La seconda conseguenza era un’ipertrofia dell’ego che gli si gonfiava a ritmi tali da fargli immaginare di poter fagocitare la terra molto prima di quanto non avrebbe fatto il buco nero.
Infine, terza conseguenza, lo colse una certa irrequietezza motoria che gli impediva di star fermo nel godere della sventurata precisione dei suoi calcoli, costringendolo a rimbalzare da una parete all’altra del suo studio come quelle macchinine che incontrato un ostacolo non se ne curano, girano di centottanta gradi su se stesse e continuano a disegnare traiettorie rettilinee fino all’esaurimento delle batterie.

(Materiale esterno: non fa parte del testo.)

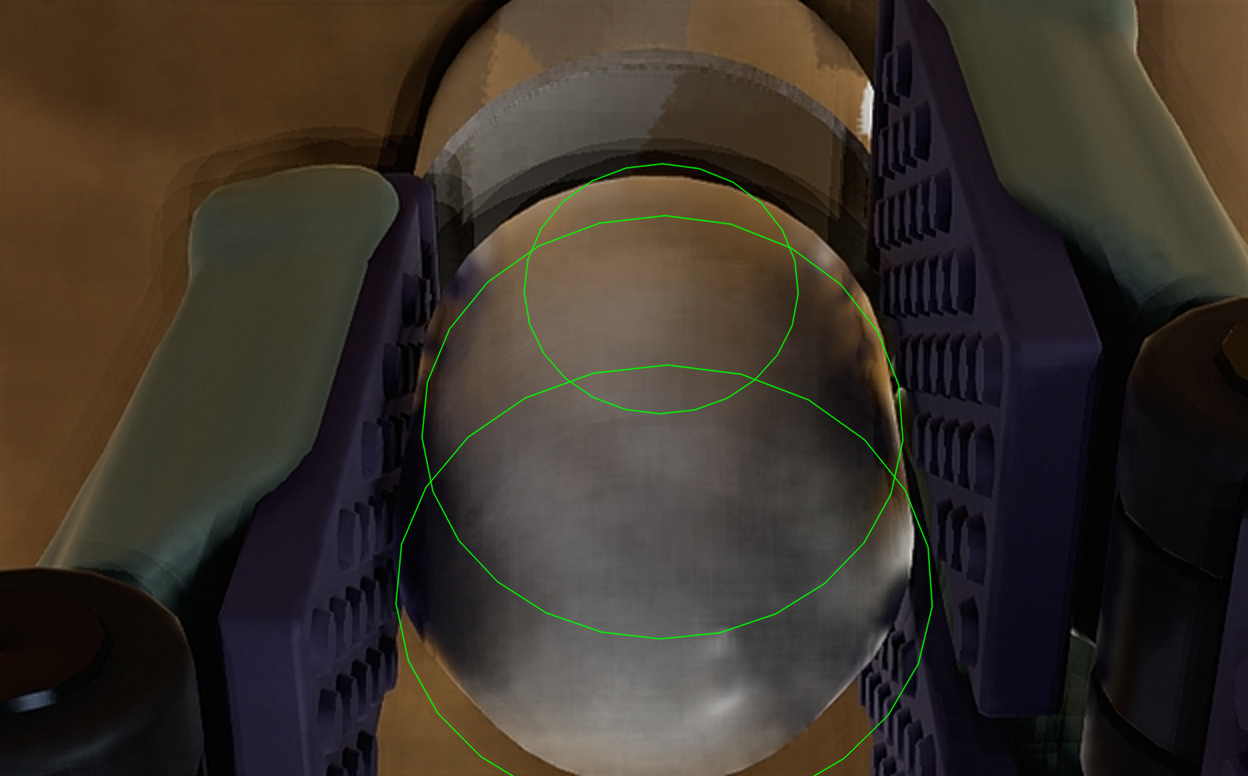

Quando gli oggetti tornarono del loro colore, l’ego all’interno dei suoi confini e le gambe a riposo, quando insomma la felicità si consumò, il professor X lasciò scivolare il sedere ossuto sulla seduta di pelle della sua poltroncina da ufficio fino a farlo arrivare sul bordo. Distese la schiena, si sgranchì le gambe e incrociò le dita delle mani sul ventre asciutto. Si chiese cosa provasse. E si rispose. Non aveva paura, non provava terrore, non sentiva rabbia. Tutto il suo sentire era concentrato in un corpo minuscolo e di straordinaria densità, nascosto tra le pieghe e le circonvoluzioni dei circuiti cerebrali, e da lì inviava ad ogni cellula un quieto senso di soddisfazione e nient’altro. Non provava nient’altro.

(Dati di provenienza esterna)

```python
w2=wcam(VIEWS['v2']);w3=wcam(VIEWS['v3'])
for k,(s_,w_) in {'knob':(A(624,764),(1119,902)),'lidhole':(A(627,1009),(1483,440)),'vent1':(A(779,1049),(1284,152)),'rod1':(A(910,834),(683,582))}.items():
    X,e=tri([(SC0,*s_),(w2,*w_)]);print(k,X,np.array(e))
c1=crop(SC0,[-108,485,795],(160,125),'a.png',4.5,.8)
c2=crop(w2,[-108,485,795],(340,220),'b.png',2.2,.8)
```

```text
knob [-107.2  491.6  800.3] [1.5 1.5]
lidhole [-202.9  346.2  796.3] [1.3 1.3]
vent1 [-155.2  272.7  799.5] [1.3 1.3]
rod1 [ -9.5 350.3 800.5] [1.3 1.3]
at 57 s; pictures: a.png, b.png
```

Così, le parole della mail, che pure continuavano a scorrergli nella mente come i titoli in sovrimpressione di un programma televisivo guardato per noia, finirono per perdere di significato. D’altra parte niente avrebbe più avuto significato. Ma quel quieto senso di soddisfazione – ne era certo – si sarebbe inscritto nel suo corpo fino al livello più infimo e sconosciuto della materia, e avrebbe lasciato in questo modo una traccia nell’universo.
E solo questo aveva importanza per il professor X.

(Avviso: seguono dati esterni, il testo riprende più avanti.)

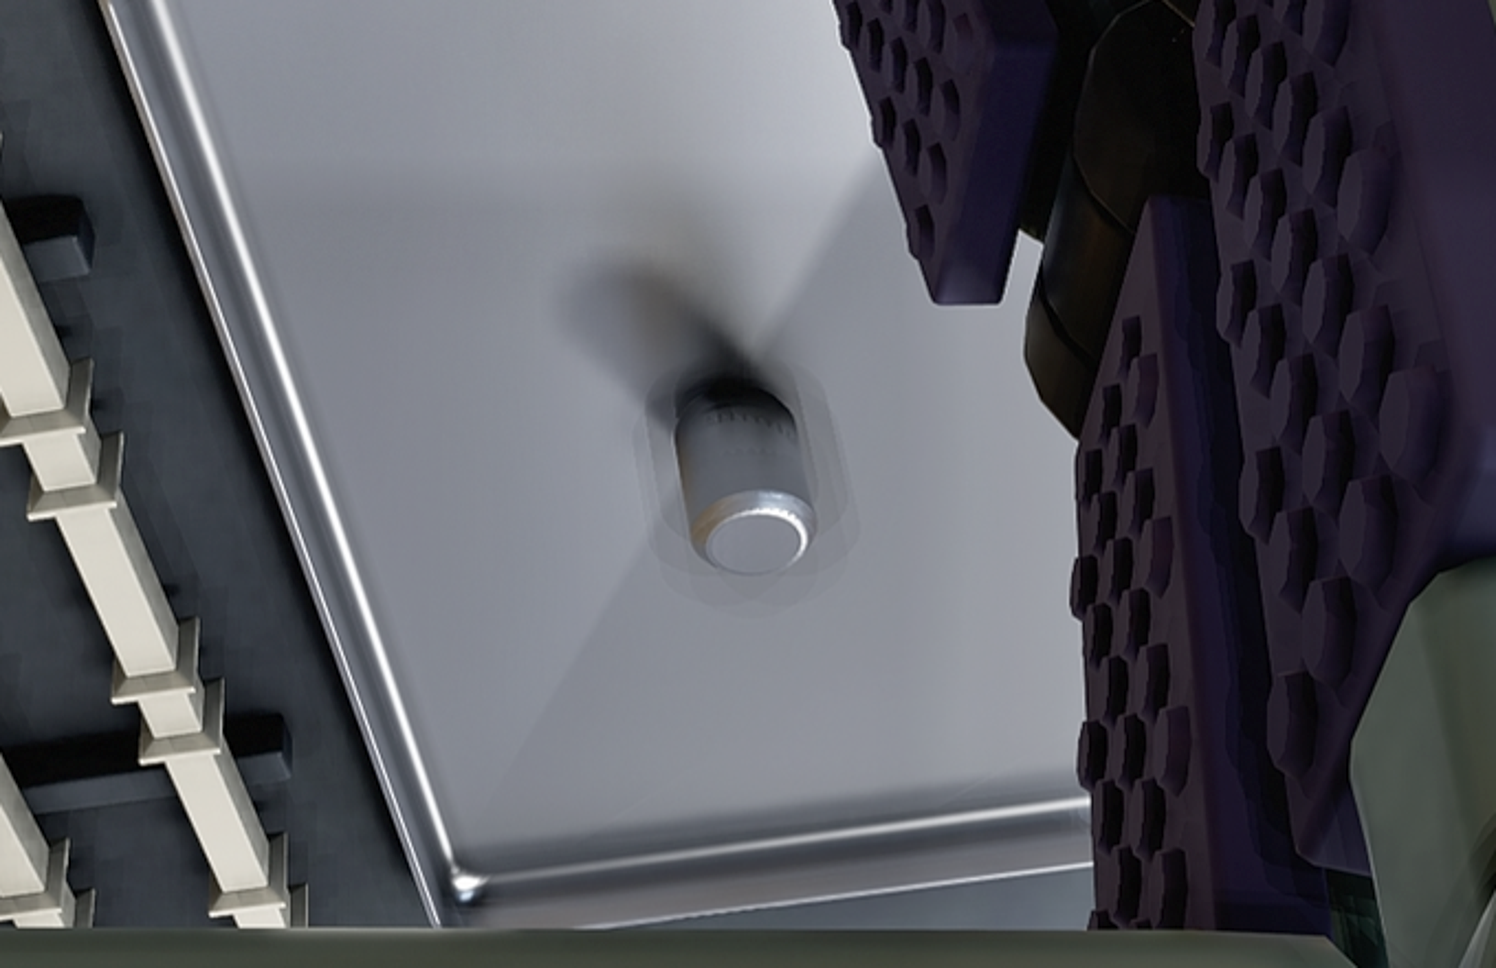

Due storie solo apparentemente slegate, si fondono in un unico quadro; due facce dello stesso mondo: uno ordinario, l’altro complesso. Modi diversi di avere ragione, ma interconnessi tra loro, legati dal fatto che quest’ultima, con poche eccezioni, non può che stare da una sola parte che a volte non ci piace. Tifiamo allora per l’altra, quella contraria, perdente, lo facciamo pur sapendo che il nostro è un tentativo vano di cambiare una dura realtà, ma la ragione ha a che fare col reale e pertanto, sfortunatamente, questo finirà per imporsi al di là del sentimentio e dei nostri irrazionali desideri.